I can't figure out what I am doing wrong. Problem in the template deduction from pointer to base-class member - &DerivedClass::BaseClassMemeber.

Full example:

#include <vcl.h>
#include <tchar.h>

struct Base
{
   int BaseClassMember;
};

struct Derived : public Base
{
};

template<class T1, class T2>
void Test(T1& Param1, T2 T1::* Param2)
{
}

int _tmain()
{
   Derived inst;
   // Compile error E2285 Could not find a match for 'Test<T1,T2>(B,int A::*) - BCC32
   // Error 1 error C2782: 'void Test(T1 &,T2 T1::* )' : template parameter 'T1' is   ambiguous - MS VS8
   Test(inst, &Derived::BaseClassMember);

   // Works great
   Test<Derived>(inst, &Derived::BaseClassMember);
   return 0;
 }

I can found several workarounds, e.g. Additional Test function overloading with one more template parameter, static_cast, implicit partial specialization (Test).

But i am interested in reasons why complier just can't use class which was explicitly specified in &DerivedClass::BaseClassMemeber. That is the question. And if you have more elegant solution for problem, welcome.

Answer 1

&Derived::BaseClassMember has type int Base::*, not int Derived::*. Quoth the Standard:

The result of the unary & operator is a pointer to its operand. The operand shall be an lvalue or a qualified-id.
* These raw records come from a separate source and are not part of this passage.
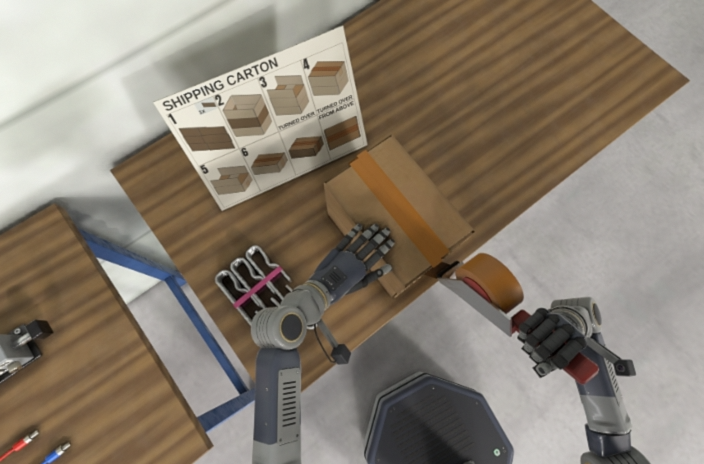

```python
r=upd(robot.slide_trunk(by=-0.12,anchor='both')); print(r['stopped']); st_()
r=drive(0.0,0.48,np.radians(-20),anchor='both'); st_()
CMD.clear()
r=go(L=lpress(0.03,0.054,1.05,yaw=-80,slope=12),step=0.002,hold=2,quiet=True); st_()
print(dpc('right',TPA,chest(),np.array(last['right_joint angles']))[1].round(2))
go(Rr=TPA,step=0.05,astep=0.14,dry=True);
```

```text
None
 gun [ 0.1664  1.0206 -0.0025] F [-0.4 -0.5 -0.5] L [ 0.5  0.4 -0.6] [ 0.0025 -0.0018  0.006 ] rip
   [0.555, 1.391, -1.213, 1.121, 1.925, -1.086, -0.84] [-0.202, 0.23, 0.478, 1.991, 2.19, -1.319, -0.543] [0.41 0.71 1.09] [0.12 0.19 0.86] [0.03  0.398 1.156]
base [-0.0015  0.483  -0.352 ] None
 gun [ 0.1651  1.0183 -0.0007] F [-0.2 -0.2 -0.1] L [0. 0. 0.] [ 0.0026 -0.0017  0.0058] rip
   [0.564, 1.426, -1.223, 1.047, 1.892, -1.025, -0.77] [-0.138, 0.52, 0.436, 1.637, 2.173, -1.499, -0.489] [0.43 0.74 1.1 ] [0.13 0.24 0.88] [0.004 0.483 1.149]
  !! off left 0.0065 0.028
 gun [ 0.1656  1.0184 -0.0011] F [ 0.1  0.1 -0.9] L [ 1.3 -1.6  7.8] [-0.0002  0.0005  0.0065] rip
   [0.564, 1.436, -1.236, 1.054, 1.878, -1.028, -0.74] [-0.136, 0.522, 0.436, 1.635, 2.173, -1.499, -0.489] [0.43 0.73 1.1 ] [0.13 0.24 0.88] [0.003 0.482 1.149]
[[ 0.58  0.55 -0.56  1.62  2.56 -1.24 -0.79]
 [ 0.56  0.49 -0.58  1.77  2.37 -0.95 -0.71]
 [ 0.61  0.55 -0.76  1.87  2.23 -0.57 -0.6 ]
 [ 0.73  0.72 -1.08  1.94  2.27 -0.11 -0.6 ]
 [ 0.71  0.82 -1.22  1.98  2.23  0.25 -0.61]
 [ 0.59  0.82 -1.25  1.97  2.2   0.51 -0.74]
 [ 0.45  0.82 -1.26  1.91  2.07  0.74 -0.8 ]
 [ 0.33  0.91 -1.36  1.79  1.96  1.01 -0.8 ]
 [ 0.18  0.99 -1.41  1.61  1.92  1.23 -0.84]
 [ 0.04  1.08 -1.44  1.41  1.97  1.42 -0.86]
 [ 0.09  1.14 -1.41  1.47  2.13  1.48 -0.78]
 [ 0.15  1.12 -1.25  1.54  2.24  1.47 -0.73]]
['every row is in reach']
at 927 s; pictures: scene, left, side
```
If the operand is a qualified-id naming a non-static member m of some class C with type T, the result has type “pointer to member of class C of type T” and is a prvalue designating C::m. [... skip ...] [Example:

struct A { int i; };
struct B : A { };
... &B::i ...             // has type int A::*i

— end example]

You have to cast the value to int Derived::* if you need this type.